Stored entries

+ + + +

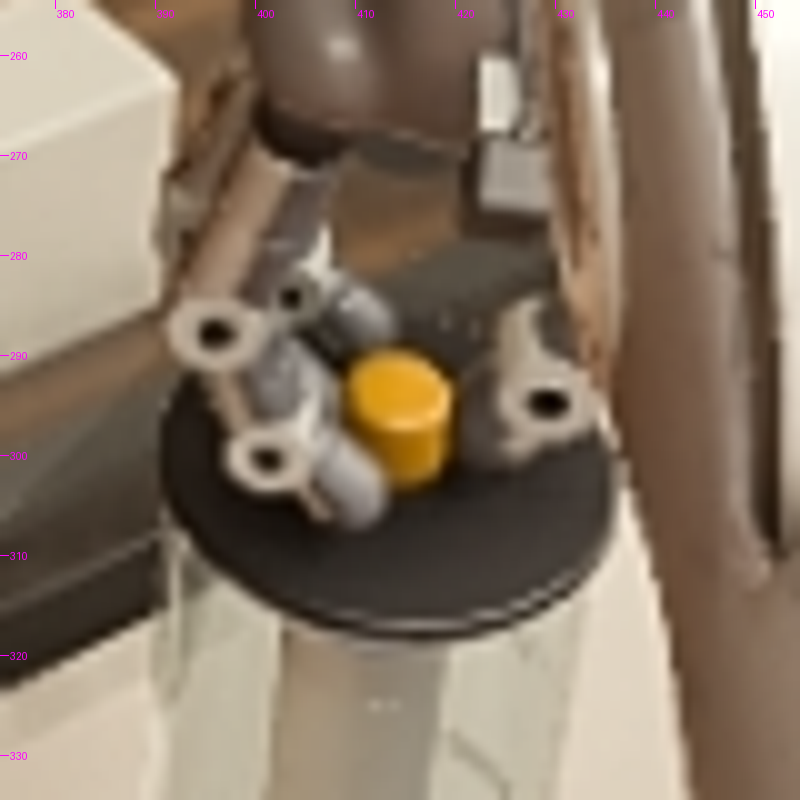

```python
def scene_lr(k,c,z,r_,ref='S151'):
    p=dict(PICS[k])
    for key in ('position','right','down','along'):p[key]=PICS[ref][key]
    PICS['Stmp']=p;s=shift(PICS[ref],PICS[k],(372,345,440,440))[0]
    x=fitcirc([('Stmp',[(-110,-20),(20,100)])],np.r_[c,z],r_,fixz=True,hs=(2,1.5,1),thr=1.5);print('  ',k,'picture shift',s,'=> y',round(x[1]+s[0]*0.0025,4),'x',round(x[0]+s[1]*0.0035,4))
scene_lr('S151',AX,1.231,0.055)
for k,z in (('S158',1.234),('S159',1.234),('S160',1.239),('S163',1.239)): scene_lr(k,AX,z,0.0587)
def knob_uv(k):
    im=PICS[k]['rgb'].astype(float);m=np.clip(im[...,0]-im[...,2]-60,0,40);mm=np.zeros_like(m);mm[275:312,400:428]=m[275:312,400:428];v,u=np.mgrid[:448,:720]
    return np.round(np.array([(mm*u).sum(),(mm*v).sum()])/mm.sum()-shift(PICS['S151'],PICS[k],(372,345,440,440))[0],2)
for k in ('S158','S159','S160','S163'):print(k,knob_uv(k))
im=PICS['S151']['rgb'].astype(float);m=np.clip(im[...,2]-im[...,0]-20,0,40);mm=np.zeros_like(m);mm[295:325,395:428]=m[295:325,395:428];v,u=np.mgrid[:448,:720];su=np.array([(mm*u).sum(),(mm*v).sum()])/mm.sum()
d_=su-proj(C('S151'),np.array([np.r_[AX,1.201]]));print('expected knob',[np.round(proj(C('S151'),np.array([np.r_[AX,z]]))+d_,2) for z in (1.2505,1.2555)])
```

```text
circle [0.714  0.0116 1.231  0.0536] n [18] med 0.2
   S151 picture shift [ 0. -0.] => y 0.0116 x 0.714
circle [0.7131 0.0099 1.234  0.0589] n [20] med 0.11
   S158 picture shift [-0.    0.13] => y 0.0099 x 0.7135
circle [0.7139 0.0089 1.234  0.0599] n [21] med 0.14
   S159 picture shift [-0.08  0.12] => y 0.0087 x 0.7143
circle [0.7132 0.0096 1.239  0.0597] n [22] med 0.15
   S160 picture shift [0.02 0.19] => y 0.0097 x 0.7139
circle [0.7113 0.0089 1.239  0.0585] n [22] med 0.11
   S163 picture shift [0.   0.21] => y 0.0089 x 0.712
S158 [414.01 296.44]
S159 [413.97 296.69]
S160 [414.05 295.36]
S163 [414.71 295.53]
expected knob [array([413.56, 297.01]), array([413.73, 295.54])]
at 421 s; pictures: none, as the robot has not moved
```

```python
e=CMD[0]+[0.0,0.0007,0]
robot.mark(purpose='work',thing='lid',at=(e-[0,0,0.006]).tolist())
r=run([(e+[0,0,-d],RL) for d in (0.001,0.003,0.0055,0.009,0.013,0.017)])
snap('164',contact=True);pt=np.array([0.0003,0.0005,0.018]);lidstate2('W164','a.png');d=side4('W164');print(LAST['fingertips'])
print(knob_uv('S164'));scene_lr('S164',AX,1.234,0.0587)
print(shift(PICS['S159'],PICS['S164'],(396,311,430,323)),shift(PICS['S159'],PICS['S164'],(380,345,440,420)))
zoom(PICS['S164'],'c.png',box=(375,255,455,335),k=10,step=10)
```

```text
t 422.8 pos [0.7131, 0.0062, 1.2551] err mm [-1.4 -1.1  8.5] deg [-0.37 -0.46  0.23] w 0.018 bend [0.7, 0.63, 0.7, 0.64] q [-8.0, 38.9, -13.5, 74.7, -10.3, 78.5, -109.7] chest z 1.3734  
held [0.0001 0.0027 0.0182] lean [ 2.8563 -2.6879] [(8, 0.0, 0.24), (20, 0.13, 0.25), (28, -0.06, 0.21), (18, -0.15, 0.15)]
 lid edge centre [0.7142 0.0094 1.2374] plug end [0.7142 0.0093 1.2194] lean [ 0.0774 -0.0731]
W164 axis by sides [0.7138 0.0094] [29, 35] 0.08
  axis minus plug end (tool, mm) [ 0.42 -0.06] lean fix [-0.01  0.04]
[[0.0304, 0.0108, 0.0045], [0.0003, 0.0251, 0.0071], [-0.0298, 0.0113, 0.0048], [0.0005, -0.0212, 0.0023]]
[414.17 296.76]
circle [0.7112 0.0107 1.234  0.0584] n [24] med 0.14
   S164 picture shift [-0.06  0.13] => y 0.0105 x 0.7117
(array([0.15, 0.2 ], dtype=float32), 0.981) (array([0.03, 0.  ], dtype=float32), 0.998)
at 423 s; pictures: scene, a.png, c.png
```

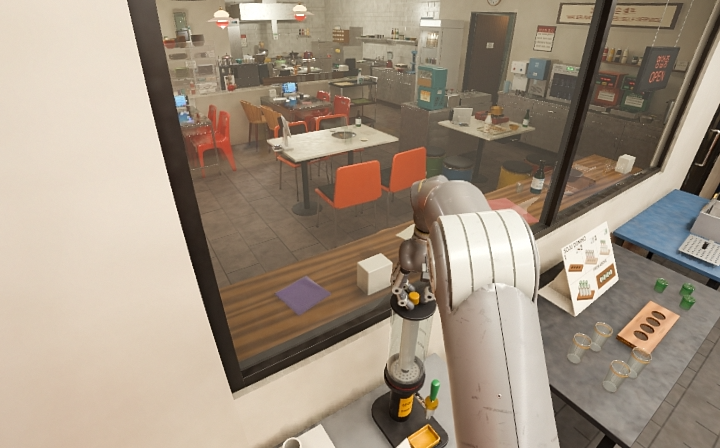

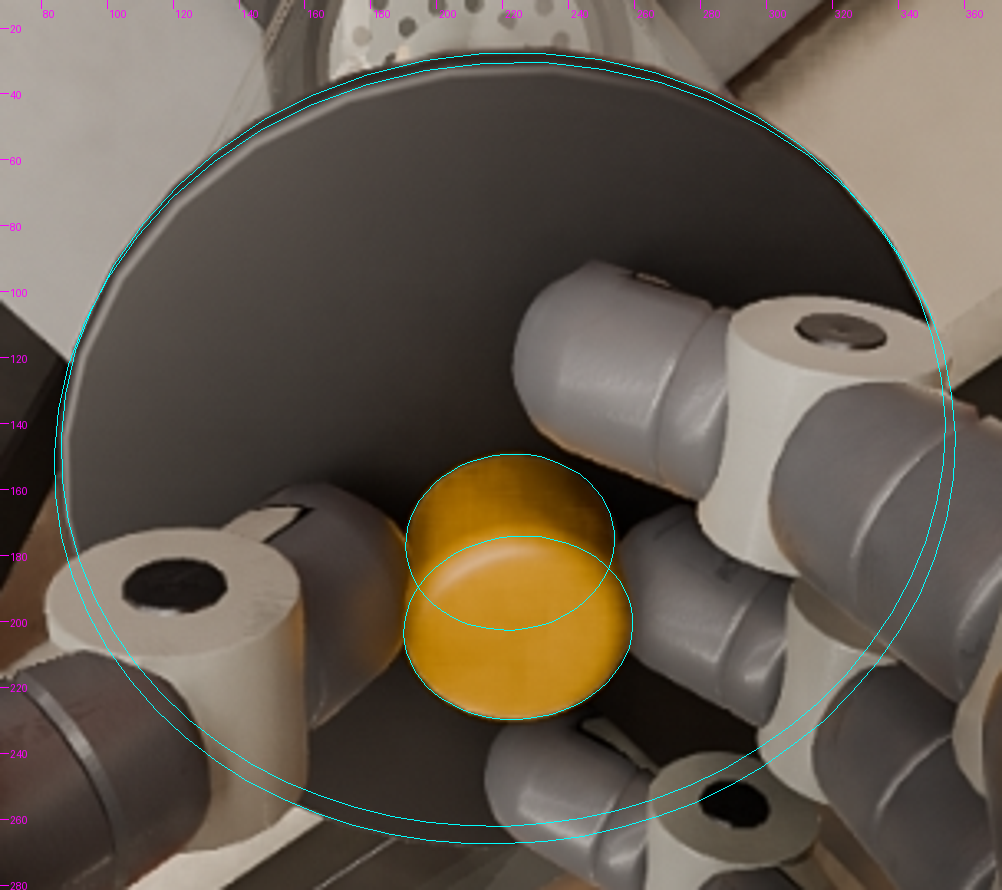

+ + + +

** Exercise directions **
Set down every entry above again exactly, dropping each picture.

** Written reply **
```python
def scene_lr(k,c,z,r_,ref='S151'):
    p=dict(PICS[k])
    for key in ('position','right','down','along'):p[key]=PICS[ref][key]
    PICS['Stmp']=p;s=shift(PICS[ref],PICS[k],(372,345,440,440))[0]
    x=fitcirc([('Stmp',[(-110,-20),(20,100)])],np.r_[c,z],r_,fixz=True,hs=(2,1.5,1),thr=1.5);print('  ',k,'picture shift',s,'=> y',round(x[1]+s[0]*0.0025,4),'x',round(x[0]+s[1]*0.0035,4))
scene_lr('S151',AX,1.231,0.055)
for k,z in (('S158',1.234),('S159',1.234),('S160',1.239),('S163',1.239)): scene_lr(k,AX,z,0.0587)
def knob_uv(k):
    im=PICS[k]['rgb'].astype(float);m=np.clip(im[...,0]-im[...,2]-60,0,40);mm=np.zeros_like(m);mm[275:312,400:428]=m[275:312,400:428];v,u=np.mgrid[:448,:720]
    return np.round(np.array([(mm*u).sum(),(mm*v).sum()])/mm.sum()-shift(PICS['S151'],PICS[k],(372,345,440,440))[0],2)
for k in ('S158','S159','S160','S163'):print(k,knob_uv(k))
im=PICS['S151']['rgb'].astype(float);m=np.clip(im[...,2]-im[...,0]-20,0,40);mm=np.zeros_like(m);mm[295:325,395:428]=m[295:325,395:428];v,u=np.mgrid[:448,:720];su=np.array([(mm*u).sum(),(mm*v).sum()])/mm.sum()
d_=su-proj(C('S151'),np.array([np.r_[AX,1.201]]));print('expected knob',[np.round(proj(C('S151'),np.array([np.r_[AX,z]]))+d_,2) for z in (1.2505,1.2555)])
```

```text
circle [0.714  0.0116 1.231  0.0536] n [18] med 0.2
   S151 picture shift [ 0. -0.] => y 0.0116 x 0.714
circle [0.7131 0.0099 1.234  0.0589] n [20] med 0.11
   S158 picture shift [-0.    0.13] => y 0.0099 x 0.7135
circle [0.7139 0.0089 1.234  0.0599] n [21] med 0.14
   S159 picture shift [-0.08  0.12] => y 0.0087 x 0.7143
circle [0.7132 0.0096 1.239  0.0597] n [22] med 0.15
   S160 picture shift [0.02 0.19] => y 0.0097 x 0.7139
circle [0.7113 0.0089 1.239  0.0585] n [22] med 0.11
   S163 picture shift [0.   0.21] => y 0.0089 x 0.712
S158 [414.01 296.44]
S159 [413.97 296.69]
S160 [414.05 295.36]
S163 [414.71 295.53]
expected knob [array([413.56, 297.01]), array([413.73, 295.54])]
at 421 s; pictures: none, as the robot has not moved
```

```python
e=CMD[0]+[0.0,0.0007,0]
robot.mark(purpose='work',thing='lid',at=(e-[0,0,0.006]).tolist())
r=run([(e+[0,0,-d],RL) for d in (0.001,0.003,0.0055,0.009,0.013,0.017)])
snap('164',contact=True);pt=np.array([0.0003,0.0005,0.018]);lidstate2('W164','a.png');d=side4('W164');print(LAST['fingertips'])
print(knob_uv('S164'));scene_lr('S164',AX,1.234,0.0587)
print(shift(PICS['S159'],PICS['S164'],(396,311,430,323)),shift(PICS['S159'],PICS['S164'],(380,345,440,420)))
zoom(PICS['S164'],'c.png',box=(375,255,455,335),k=10,step=10)
```

```text
t 422.8 pos [0.7131, 0.0062, 1.2551] err mm [-1.4 -1.1  8.5] deg [-0.37 -0.46  0.23] w 0.018 bend [0.7, 0.63, 0.7, 0.64] q [-8.0, 38.9, -13.5, 74.7, -10.3, 78.5, -109.7] chest z 1.3734  
held [0.0001 0.0027 0.0182] lean [ 2.8563 -2.6879] [(8, 0.0, 0.24), (20, 0.13, 0.25), (28, -0.06, 0.21), (18, -0.15, 0.15)]
 lid edge centre [0.7142 0.0094 1.2374] plug end [0.7142 0.0093 1.2194] lean [ 0.0774 -0.0731]
W164 axis by sides [0.7138 0.0094] [29, 35] 0.08
  axis minus plug end (tool, mm) [ 0.42 -0.06] lean fix [-0.01  0.04]
[[0.0304, 0.0108, 0.0045], [0.0003, 0.0251, 0.0071], [-0.0298, 0.0113, 0.0048], [0.0005, -0.0212, 0.0023]]
[414.17 296.76]
circle [0.7112 0.0107 1.234  0.0584] n [24] med 0.14
   S164 picture shift [-0.06  0.13] => y 0.0105 x 0.7117
(array([0.15, 0.2 ], dtype=float32), 0.981) (array([0.03, 0.  ], dtype=float32), 0.998)
at 423 s; pictures: scene, a.png, c.png
```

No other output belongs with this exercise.